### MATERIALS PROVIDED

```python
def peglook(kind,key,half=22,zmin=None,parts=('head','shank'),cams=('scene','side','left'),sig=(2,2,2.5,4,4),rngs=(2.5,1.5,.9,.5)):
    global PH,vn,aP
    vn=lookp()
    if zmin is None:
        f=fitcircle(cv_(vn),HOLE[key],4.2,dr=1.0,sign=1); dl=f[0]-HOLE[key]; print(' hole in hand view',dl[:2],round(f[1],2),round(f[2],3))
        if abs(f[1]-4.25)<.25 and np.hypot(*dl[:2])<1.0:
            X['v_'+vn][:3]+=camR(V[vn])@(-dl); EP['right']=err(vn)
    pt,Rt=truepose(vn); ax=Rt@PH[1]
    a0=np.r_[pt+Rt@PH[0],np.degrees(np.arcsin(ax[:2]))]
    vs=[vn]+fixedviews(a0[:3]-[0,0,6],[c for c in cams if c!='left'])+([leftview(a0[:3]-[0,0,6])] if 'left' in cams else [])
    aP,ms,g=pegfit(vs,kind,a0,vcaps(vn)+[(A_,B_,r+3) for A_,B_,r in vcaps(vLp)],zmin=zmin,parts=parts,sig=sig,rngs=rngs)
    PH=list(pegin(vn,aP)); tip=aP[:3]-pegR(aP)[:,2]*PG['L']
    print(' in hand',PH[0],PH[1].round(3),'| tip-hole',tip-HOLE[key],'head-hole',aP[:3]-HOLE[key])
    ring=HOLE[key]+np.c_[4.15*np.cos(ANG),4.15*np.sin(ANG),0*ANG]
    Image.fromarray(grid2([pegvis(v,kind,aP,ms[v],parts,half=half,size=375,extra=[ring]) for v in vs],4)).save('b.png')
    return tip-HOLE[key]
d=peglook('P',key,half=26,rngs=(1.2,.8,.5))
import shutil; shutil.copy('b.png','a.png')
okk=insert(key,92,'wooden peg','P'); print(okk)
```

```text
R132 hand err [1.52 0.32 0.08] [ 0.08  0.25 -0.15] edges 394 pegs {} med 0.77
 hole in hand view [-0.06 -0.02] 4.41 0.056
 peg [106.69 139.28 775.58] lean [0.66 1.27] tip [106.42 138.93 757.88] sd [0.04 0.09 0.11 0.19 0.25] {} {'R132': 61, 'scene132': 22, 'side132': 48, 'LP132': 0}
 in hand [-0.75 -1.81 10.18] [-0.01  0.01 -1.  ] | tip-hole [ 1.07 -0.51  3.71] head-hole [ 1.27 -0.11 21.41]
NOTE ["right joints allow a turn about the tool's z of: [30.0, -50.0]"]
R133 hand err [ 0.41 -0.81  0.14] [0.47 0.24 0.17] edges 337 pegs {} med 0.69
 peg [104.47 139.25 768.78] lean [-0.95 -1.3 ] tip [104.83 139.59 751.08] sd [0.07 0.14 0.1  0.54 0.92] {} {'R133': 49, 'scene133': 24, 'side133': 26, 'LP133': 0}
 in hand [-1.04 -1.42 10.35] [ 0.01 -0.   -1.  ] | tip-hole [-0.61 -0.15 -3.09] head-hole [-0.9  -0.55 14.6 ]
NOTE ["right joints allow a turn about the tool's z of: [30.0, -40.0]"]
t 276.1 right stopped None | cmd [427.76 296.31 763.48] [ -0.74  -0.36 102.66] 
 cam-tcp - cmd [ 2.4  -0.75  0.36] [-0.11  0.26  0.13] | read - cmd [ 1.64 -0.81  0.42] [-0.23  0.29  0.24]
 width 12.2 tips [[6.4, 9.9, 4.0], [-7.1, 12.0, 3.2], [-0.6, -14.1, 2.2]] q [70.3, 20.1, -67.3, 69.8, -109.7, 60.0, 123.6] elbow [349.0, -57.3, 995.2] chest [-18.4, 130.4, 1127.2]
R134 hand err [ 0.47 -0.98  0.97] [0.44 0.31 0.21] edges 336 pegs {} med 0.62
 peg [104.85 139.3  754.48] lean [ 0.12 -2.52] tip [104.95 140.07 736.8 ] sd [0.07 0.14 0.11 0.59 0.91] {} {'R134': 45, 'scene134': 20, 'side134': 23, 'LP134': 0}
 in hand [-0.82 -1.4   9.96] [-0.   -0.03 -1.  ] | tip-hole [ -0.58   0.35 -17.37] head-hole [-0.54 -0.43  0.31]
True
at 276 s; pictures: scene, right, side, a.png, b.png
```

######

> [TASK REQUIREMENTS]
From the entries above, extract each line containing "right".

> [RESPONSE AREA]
            X['v_'+vn][:3]+=camR(V[vn])@(-dl); EP['right']=err(vn)
NOTE ["right joints allow a turn about the tool's z of: [30.0, -50.0]"]
NOTE ["right joints allow a turn about the tool's z of: [30.0, -40.0]"]
t 276.1 right stopped None | cmd [427.76 296.31 763.48] [ -0.74  -0.36 102.66] 
at 276 s; pictures: scene, right, side, a.png, b.png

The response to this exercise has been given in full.